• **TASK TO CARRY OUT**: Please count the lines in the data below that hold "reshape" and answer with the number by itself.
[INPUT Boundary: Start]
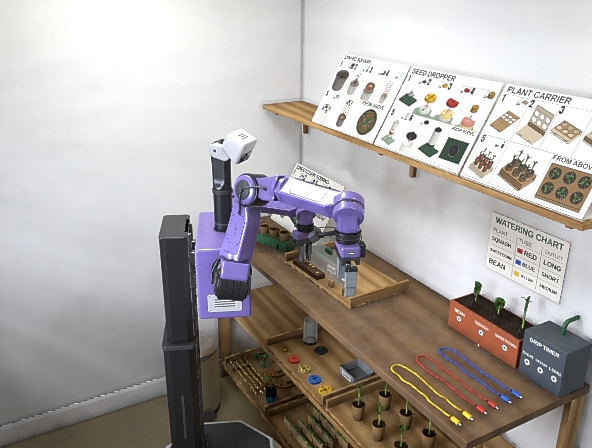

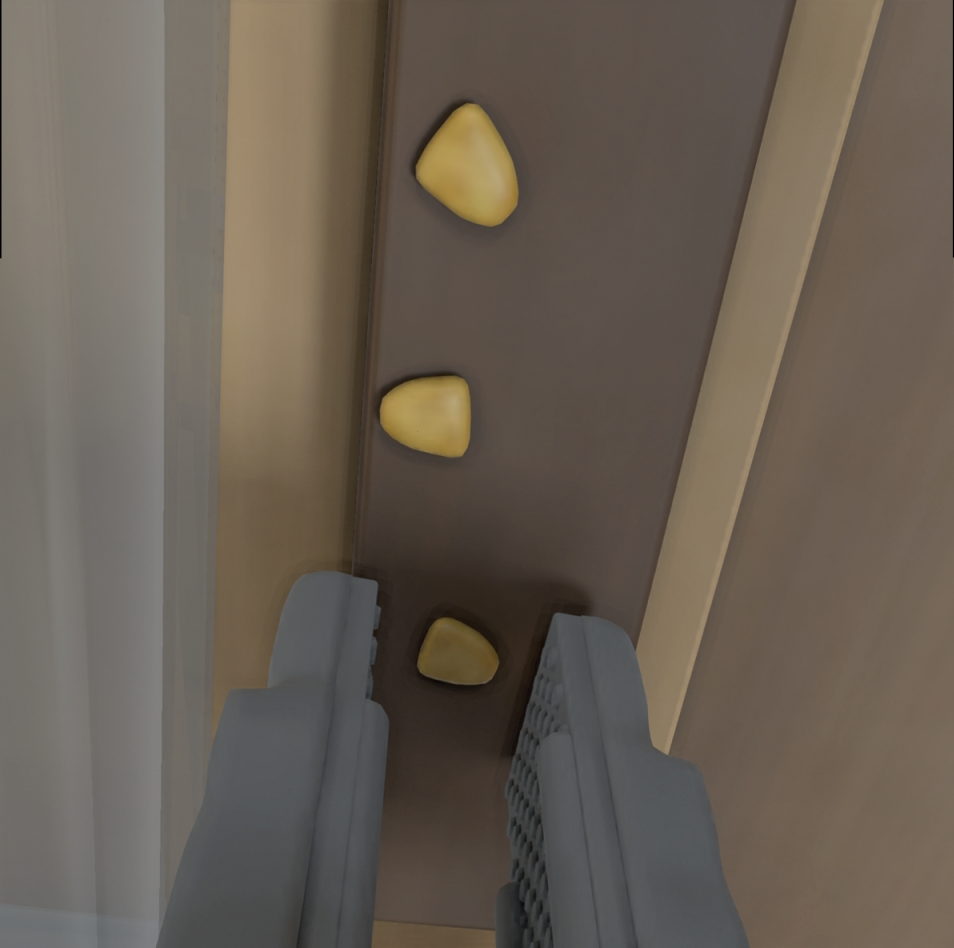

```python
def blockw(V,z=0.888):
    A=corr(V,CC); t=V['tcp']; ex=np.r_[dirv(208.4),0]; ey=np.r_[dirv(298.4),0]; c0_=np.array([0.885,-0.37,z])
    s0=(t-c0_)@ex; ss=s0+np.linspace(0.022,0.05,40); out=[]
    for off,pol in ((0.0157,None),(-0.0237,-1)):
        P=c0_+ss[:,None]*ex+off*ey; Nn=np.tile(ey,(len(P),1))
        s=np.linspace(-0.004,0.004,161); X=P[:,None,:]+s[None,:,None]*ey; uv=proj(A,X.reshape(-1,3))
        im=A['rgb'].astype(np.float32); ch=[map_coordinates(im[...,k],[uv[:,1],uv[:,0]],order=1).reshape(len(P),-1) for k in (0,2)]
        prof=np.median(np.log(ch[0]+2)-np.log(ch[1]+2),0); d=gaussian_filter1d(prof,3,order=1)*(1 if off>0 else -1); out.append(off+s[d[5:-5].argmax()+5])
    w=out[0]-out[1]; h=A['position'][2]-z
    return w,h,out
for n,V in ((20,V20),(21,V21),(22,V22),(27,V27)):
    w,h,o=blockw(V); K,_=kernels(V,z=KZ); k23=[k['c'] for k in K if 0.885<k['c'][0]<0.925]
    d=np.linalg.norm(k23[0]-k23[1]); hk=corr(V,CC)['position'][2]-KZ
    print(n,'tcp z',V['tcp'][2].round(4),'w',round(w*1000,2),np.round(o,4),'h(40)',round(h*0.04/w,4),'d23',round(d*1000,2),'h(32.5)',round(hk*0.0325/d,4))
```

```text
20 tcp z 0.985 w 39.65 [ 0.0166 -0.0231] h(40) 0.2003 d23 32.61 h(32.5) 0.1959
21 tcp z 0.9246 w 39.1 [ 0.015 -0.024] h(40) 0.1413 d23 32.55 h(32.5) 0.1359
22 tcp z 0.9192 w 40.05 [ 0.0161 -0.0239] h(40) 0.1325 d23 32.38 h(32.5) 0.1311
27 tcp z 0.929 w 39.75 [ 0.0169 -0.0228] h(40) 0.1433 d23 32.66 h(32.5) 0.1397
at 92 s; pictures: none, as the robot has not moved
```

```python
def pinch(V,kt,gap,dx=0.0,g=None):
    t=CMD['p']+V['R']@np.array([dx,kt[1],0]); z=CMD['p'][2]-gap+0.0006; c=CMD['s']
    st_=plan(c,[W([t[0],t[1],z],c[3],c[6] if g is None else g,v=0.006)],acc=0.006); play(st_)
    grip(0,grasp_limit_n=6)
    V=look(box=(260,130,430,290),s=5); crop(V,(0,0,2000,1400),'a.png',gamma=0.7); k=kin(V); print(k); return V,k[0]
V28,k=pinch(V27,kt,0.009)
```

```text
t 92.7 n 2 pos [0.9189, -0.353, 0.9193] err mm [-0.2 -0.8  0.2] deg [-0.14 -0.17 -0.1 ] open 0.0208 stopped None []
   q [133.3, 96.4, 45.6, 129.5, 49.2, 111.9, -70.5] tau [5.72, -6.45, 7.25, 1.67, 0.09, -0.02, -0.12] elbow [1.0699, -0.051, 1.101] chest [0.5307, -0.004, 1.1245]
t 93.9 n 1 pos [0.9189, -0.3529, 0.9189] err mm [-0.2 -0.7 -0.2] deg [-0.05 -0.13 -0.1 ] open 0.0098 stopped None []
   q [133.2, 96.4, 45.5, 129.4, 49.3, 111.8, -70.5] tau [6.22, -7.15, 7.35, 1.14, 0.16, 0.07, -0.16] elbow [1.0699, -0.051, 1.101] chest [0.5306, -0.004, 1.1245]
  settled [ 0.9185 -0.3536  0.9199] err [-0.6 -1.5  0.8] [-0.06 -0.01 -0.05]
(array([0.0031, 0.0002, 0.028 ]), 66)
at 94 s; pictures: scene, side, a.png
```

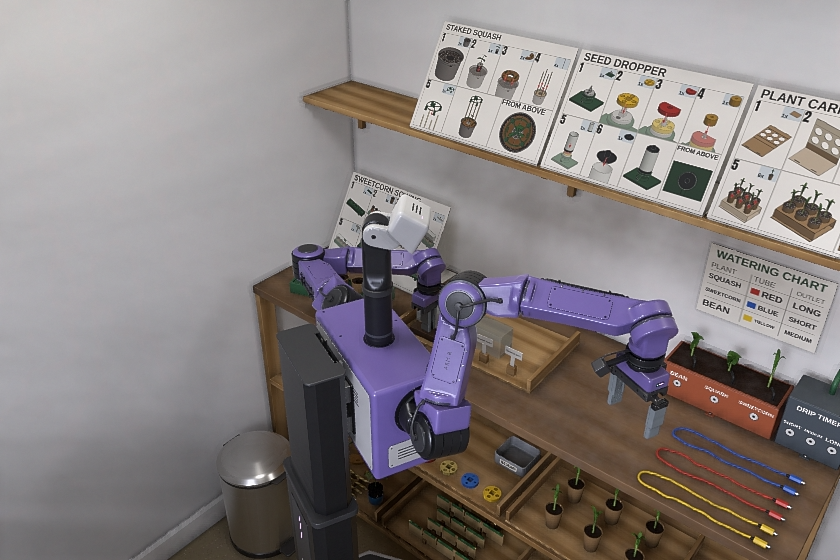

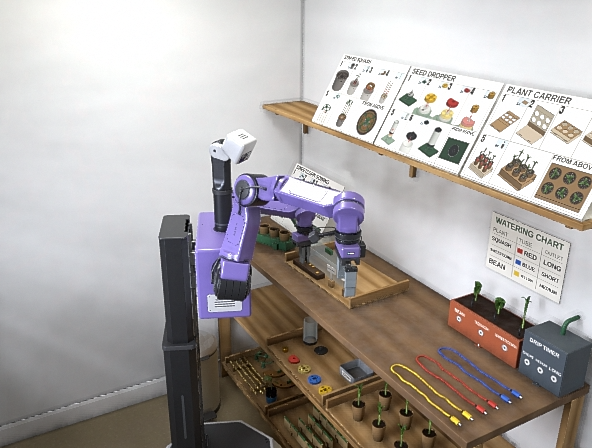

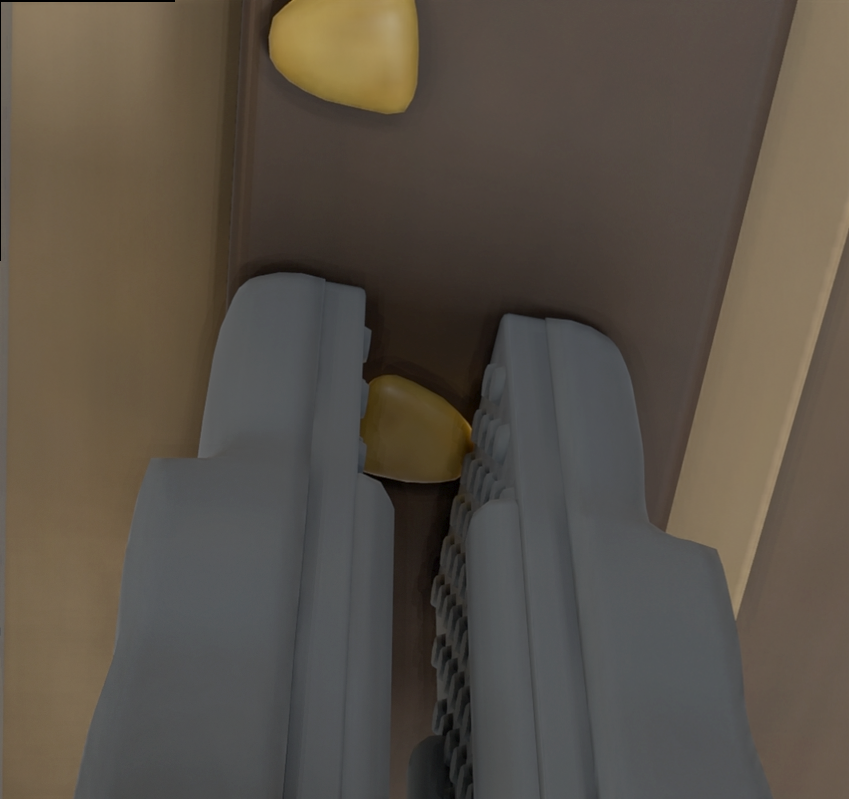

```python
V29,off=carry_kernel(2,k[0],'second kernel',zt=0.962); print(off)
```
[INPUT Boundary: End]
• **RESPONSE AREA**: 2